If week 1 was a 45 minute single jam, last night was the exact opposite, a more song-centric set. Ryley prepped the crowd kind of joking that he was going to “play the hits” but that was sort of true. He played a lot of his regular songs, the big guns off the last couple releases including “Halfwit in Me” and “Telluride Speed” among others. The wrinkle last night was that he played these songs in a duo, just him on guitar and Ryan Jewell on drums. Apparently Ryan is his go-to drummer these days which based solely on his playing last night is totally fine by me. You might expect the songs to be stripped-down things in the format, a focus on singer-songwriter Ryley Walker, but in fact, there was a bit of noodling and atmospheric instrumental sections. The focus wasn’t so much on the songs as it was on Walker’s song-based guitar playing. The songs he played were some of his more adventurous, proggy (for lack of a better word) compositions and he really dug in. As such, he was able to show off the “full Ryley,” great songs, great singing, superlative guitar playing, excellent interplay with his “band.” The music was really phenomenal.
But when you get the “full Ryley” you get so much more than music.
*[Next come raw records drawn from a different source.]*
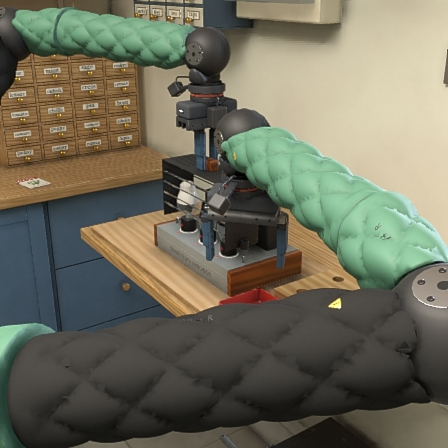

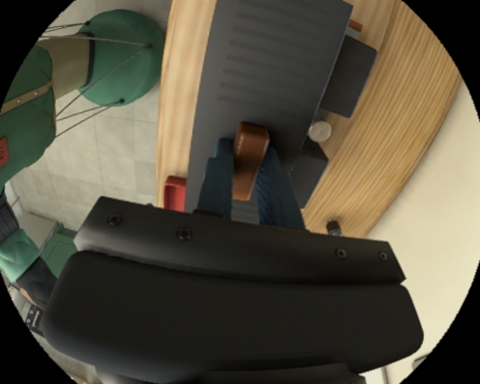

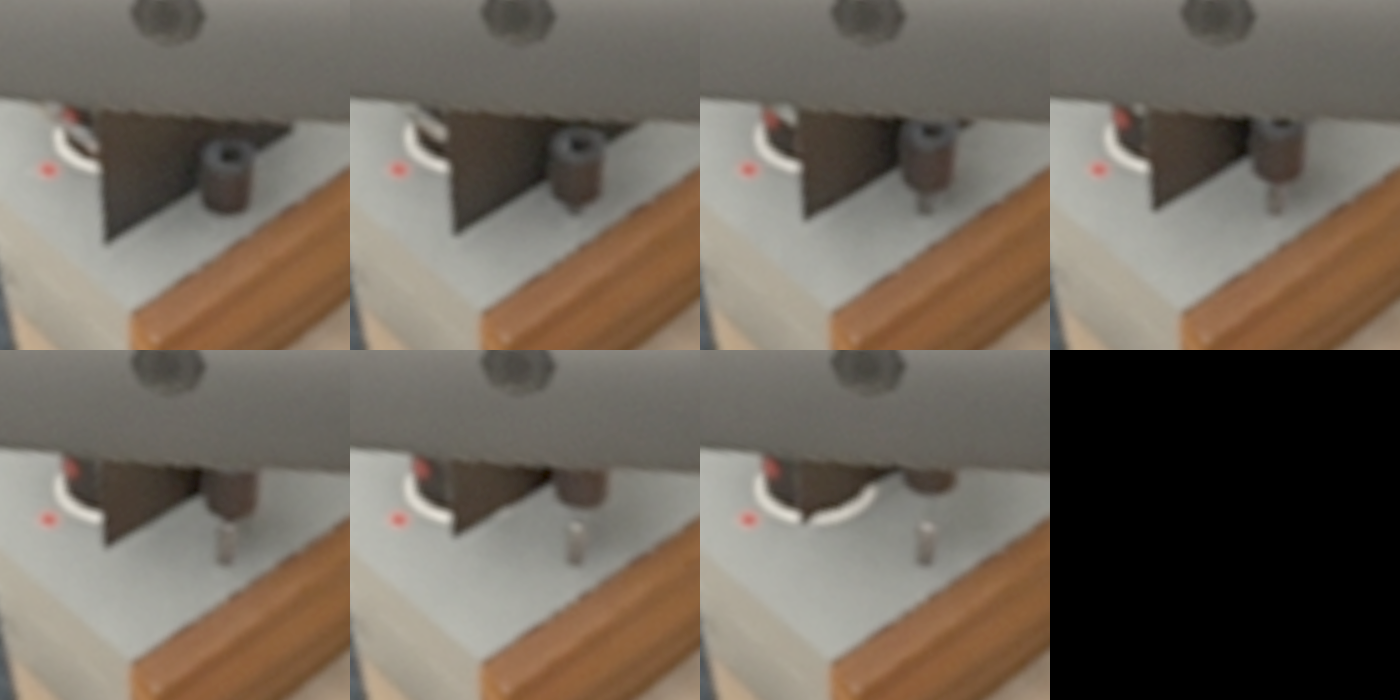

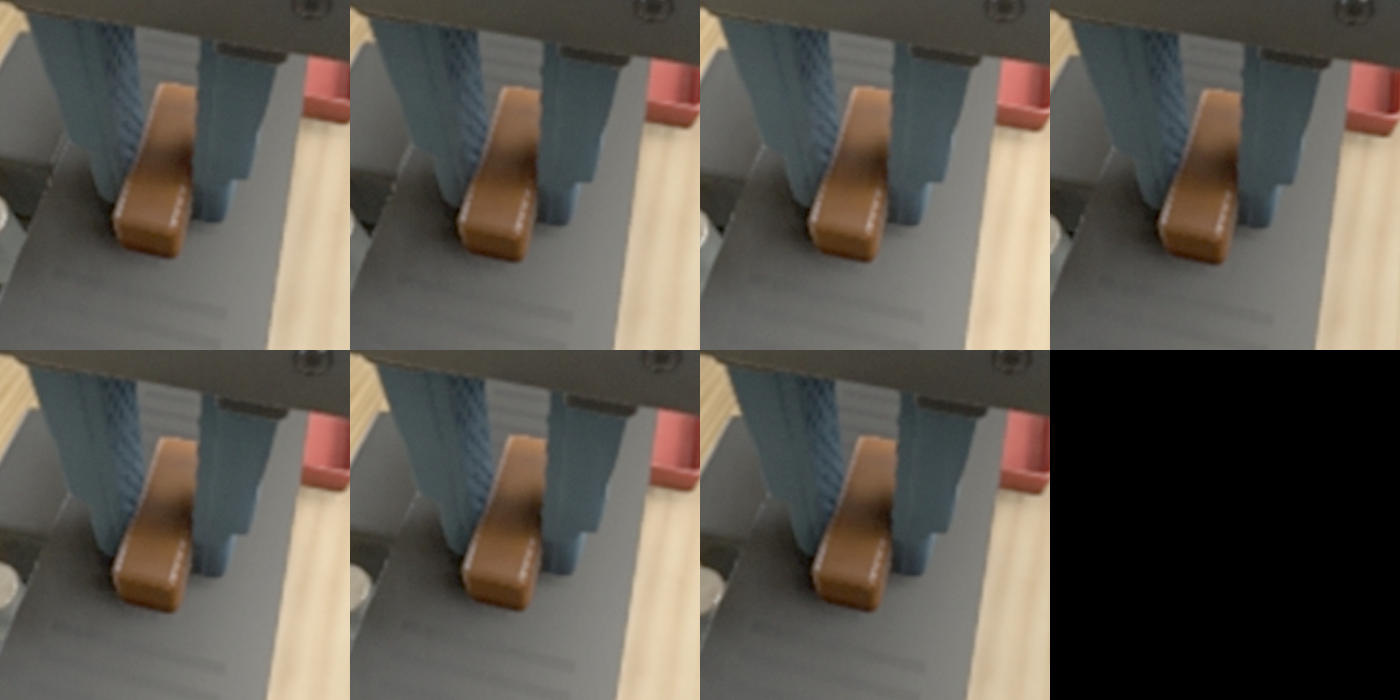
Anyone that follows Walker on Twitter or has been to his shows know that he is one hilarious, bizarre dude. His shtick is not a shtick at all, and while sometimes it feels like he’s forcing the humor a little bit, saying weird shit for the sake of saying weird shit, when he’s on, he’s on. Well, rest assured he was as on as I’ve ever seen him last night. Maybe a third (maybe even half?) of the show was dedicated to his banter, which, well, “banter” maybe doesn’t quite do justice to it. His Twitter persona come to life, imitations of people and bands, ridiculous anecdotes, an amazing story about taking acid and trying to go see King Crimson when he was 18, and quick one-liners, often in response to something someone in the crowd would say… it was too much, but it was just absolutely perfect Ryley.
It’s like a Jeckyll and Hyde thing, his music has a very serious feel, it’s weighty, there’s a lot of there in there, but it’s in direct opposition to the goofy dude blathering on in between songs. Just the kind of thing I could go see week in and week out and probably never ever tire of. Not sure if I’ll be able to catch any more of the Union Pool shows, but I’m not too worried, he’ll be playing again and again in town, sometimes freeform jamming, sometimes doing some weirdo experimental stuff, sometimes playing straight “Ryley Walker” sets with his band, sometimes blowing your mind with gorgeous acoustic guitar picking, but always, always worth checking out.
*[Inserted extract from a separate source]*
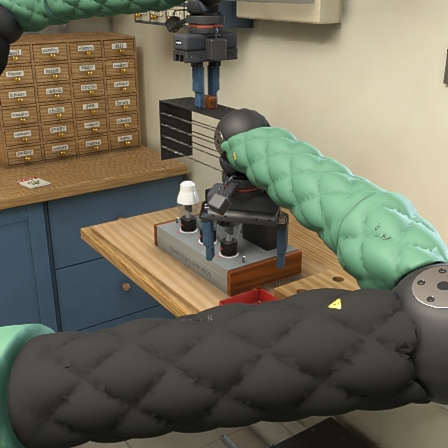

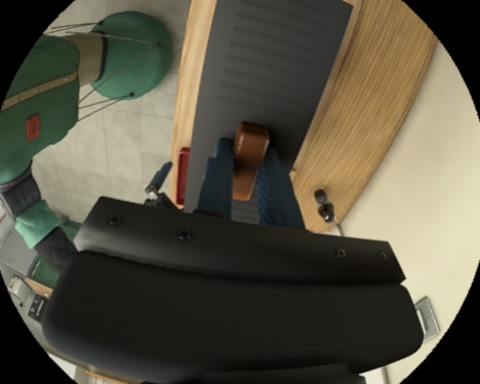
He closed the show with a bustout of Primrose Green, a song he acknowledged he hadn’t played in a while, but left unsaid was his comments in interviews recently about how much he hated that album. He did say something about the cover photo for the record and how he took himself too seriously back then, but it was good to see him revisit that song/album that turned me and so many others onto Ryley in the first place. He fucking nailed it, a perfect close out to an excellent set of music.
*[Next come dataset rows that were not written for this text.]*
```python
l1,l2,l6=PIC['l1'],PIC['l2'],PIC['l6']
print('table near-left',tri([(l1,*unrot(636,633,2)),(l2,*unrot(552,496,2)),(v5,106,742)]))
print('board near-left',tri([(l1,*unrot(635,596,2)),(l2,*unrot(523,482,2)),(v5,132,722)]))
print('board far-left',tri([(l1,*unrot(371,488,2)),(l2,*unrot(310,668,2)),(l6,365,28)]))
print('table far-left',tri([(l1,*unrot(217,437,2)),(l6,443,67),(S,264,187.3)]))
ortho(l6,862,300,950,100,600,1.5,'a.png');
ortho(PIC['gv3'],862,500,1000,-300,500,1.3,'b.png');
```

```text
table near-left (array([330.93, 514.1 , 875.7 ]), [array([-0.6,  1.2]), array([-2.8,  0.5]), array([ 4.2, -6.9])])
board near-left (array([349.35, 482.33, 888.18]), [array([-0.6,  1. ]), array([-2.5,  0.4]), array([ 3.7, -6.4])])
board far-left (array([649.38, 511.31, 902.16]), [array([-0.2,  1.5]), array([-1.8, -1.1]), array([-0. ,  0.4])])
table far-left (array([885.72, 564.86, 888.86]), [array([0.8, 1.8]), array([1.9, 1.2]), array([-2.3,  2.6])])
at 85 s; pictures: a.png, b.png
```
The opener was Zachary Cale who in some ironic twist strongly reminded me of Cass McCombs. His songs were great, he had a nice voice and his guitar playing was rather hypnotic, the kind of thing when you’re watching his fingers and hear the music coming out and somehow the two things don’t match up right. Made me dizzy in a good way. Would definitely check him out again. A great match for the set Ryley played.
Subtonics @ Letlove Inn
As good as the Ryley Walker show was, we still had a little petrol left in the old livemusic tank, so we headed to not-too-far-out-of-the-way Astoria and the Letlove Inn where the Subtonics were just about to start their final set of the night in their Tuesday residency. This is one of the better NYC residencies for its kind of out of the way location, somewhat stable/somewhat rotating cast of musicians, smallish crowd on a weeknight with some people clearly there for the music and some people clearly there in spite of it, and, of course, the music is top notch.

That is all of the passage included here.